The fund manager uses your money to choose and invest in the various components that make up the fund. For example, a UK equity fund may invest in the shares of UK companies only. Other funds may invest in a combination of assets (bonds and property for example).
Pooled funds
Pooled funds are very popular. These are collective investments where lots of people put their money into the same fund. You are buying a piece of the total pool. Investing in a pooled fund means you can benefit from reduced dealing costs and administration. Pooled funds tend to be either unit trusts or investment trusts.
Unit trust
A unit trust is an investment fund shared by lots of different investors. It is an 'open-ended fund' which means the fund gets bigger as more people invest and gets smaller as people withdraw their money. The fund is run by a fund manager who makes the investment decisions.
The fund is divided into segments called 'units'. Investors take a stake in the fund by buying these units. The price of a unit is based on the value of the investments the trust has invested in.
Investment trust
An investment trust is a company whose line of business is investing in other companies.
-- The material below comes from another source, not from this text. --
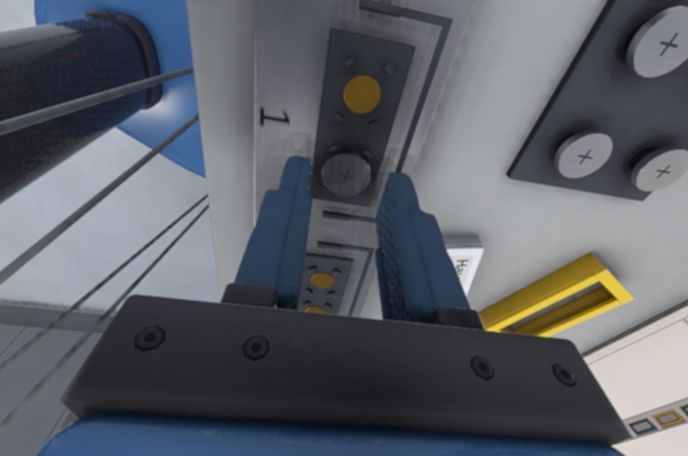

The investment trust company has shares and is quoted on the stock market. You take a stake in its fund by buying the shares of the company. It is a 'close-ended fund' because there are a set number of shares and this number does not change regardless of the number of investors.
Unit or investment trusts can be categorised according to the type or style of investments that they make:
Tracker funds
There is no fund manager actively choosing and switching shares in a tracker. Instead, the investments are chosen to move in line with a selected stock market index, such as the FTSE 100. Because there's no active management involved, charges are usually lower.
Specialist
A specialist fund invests in particular sectors, such as the Far East, or particular types of shares, such as small companies. These are suitable only if you are comfortable with higher risk.
Ethical and socially responsible
Ethical and socially responsible funds can be general or specialist funds, but some investments (for example, shares in defence companies) are excluded and others (say, shares in companies with good employment practices) are actively selected.
Sharia
A sharia fund is one which is compliant with Islamic laws on finance.